A repost from Napkinwriter  September 19, 2015
I dedicate this to my friends, Duane and Marsha English
Duke, there are too many questions here, but we can make up the next step together, for I am along side of you.
Which question do you want to take on?
Where is Home? 
Lately, I’ve been involved in such a little matter of making order out of my little room where I spend creative time and energies when I write, draw, doodle, meditate or search the web.

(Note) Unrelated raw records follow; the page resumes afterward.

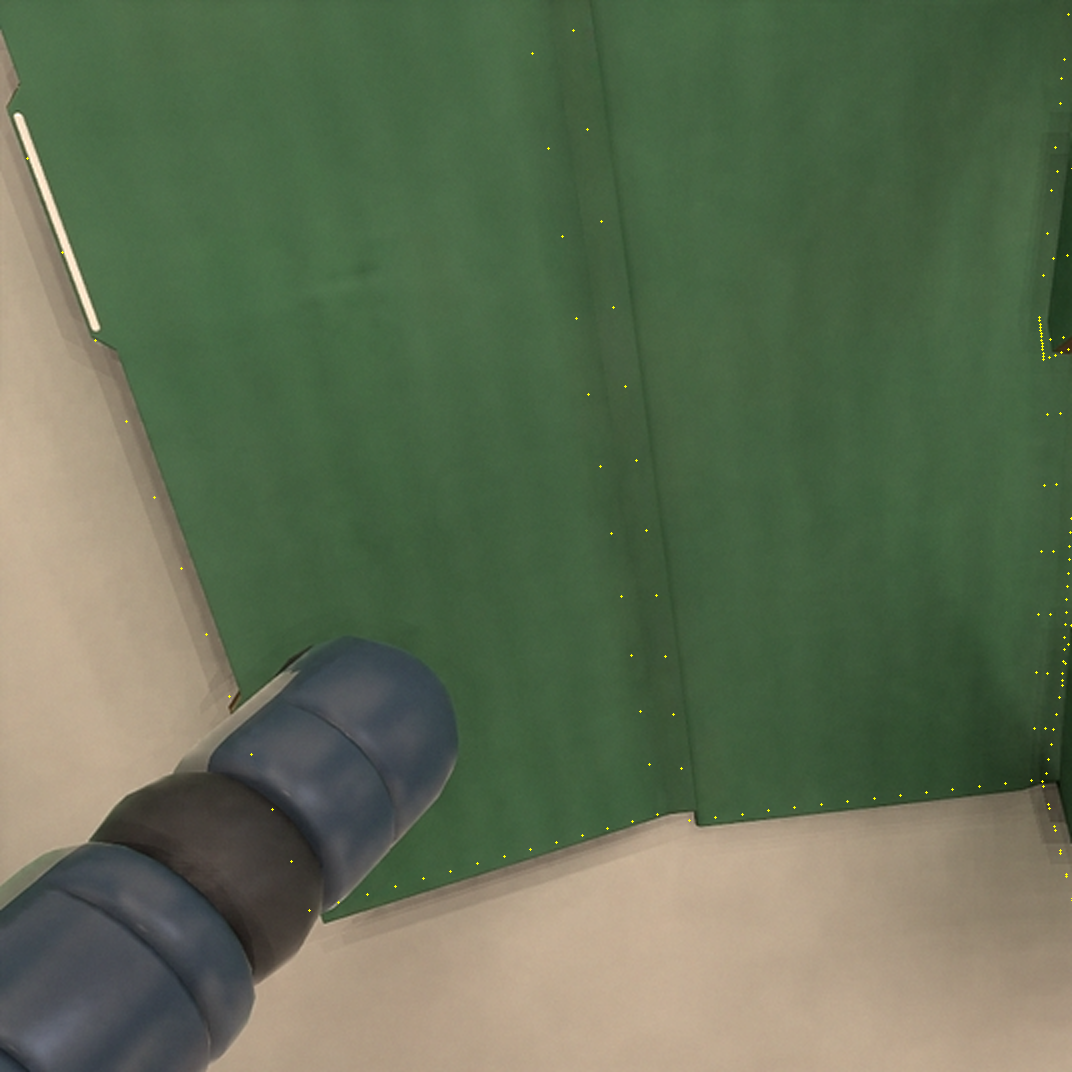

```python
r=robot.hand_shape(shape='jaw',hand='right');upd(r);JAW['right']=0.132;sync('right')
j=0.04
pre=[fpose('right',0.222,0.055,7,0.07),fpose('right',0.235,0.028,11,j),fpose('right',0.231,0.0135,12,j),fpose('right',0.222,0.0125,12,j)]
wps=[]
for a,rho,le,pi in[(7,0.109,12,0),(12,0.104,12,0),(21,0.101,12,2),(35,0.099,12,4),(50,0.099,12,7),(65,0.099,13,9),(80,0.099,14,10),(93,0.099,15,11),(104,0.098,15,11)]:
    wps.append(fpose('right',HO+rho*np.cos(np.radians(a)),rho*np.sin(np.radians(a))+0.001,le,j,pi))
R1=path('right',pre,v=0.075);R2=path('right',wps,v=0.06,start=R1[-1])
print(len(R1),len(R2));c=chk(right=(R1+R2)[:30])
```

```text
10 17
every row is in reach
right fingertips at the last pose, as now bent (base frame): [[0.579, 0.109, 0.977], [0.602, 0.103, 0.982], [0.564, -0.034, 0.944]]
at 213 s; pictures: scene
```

Meanwhile all around me on a world-wide scale, millions of people are trying to make order of their lives, finding most of it destroyed by the violence of the human race or the ravishing energies of natural fires and disasters. Innocent people and their families are victims of random singular acts of violence; the threat of terrorism is ever-present. Whole nations are seeking new ground and new life in a setting which doesn’t threaten their daily way of life.

The sheer numbers are stunning and tend to make me feel like a sideline observer.

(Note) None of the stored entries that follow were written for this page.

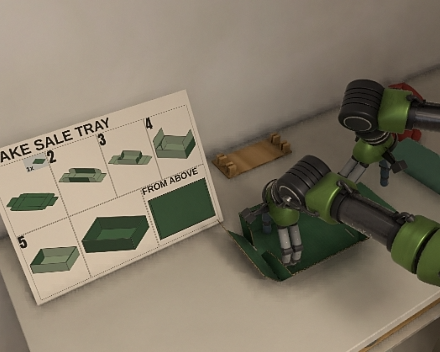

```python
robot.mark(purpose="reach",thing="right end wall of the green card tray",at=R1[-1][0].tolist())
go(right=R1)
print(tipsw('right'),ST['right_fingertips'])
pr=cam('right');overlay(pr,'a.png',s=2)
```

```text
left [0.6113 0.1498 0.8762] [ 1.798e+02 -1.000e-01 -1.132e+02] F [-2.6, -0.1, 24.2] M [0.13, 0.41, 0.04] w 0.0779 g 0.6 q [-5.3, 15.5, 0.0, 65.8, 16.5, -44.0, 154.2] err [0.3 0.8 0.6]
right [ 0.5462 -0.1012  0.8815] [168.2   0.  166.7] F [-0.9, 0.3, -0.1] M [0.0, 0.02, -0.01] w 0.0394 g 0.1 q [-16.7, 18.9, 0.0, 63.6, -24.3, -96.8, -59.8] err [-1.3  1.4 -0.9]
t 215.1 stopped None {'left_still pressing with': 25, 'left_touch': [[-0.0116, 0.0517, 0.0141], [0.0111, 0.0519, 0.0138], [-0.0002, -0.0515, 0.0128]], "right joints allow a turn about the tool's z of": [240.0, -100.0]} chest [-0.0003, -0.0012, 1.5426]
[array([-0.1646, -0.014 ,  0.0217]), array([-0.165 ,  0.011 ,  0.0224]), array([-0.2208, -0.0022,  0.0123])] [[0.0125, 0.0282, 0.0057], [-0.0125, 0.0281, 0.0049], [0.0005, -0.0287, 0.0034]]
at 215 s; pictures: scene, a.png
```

Yet, there is a call within that tells me I am a “companion on the journey”. That somehow, even in my own simplified and scaled down life, I walk with these others in compassion, in prayer, in belief and hope they  and all of us shall somehow be renewed. But just how do I “do something”?  Aren’t there many of us wondering that? Are there large needs that need to be fulfilled by small people or…..are there small needs that need to be fulfilled by large people?

Alfred Delp, who was a German Jesuit Catholic priest condemned to death by the Nazis in Berlin, believed and said we need to be men and women who are fulfilled. That faith is the path to fullness. “Fulfilled men and women are not pious caricatures,” he said. “They are people who are genuinely impregnated with the spirit of their calling, people who have prayed with all sincerity: make my heart like unto thine.”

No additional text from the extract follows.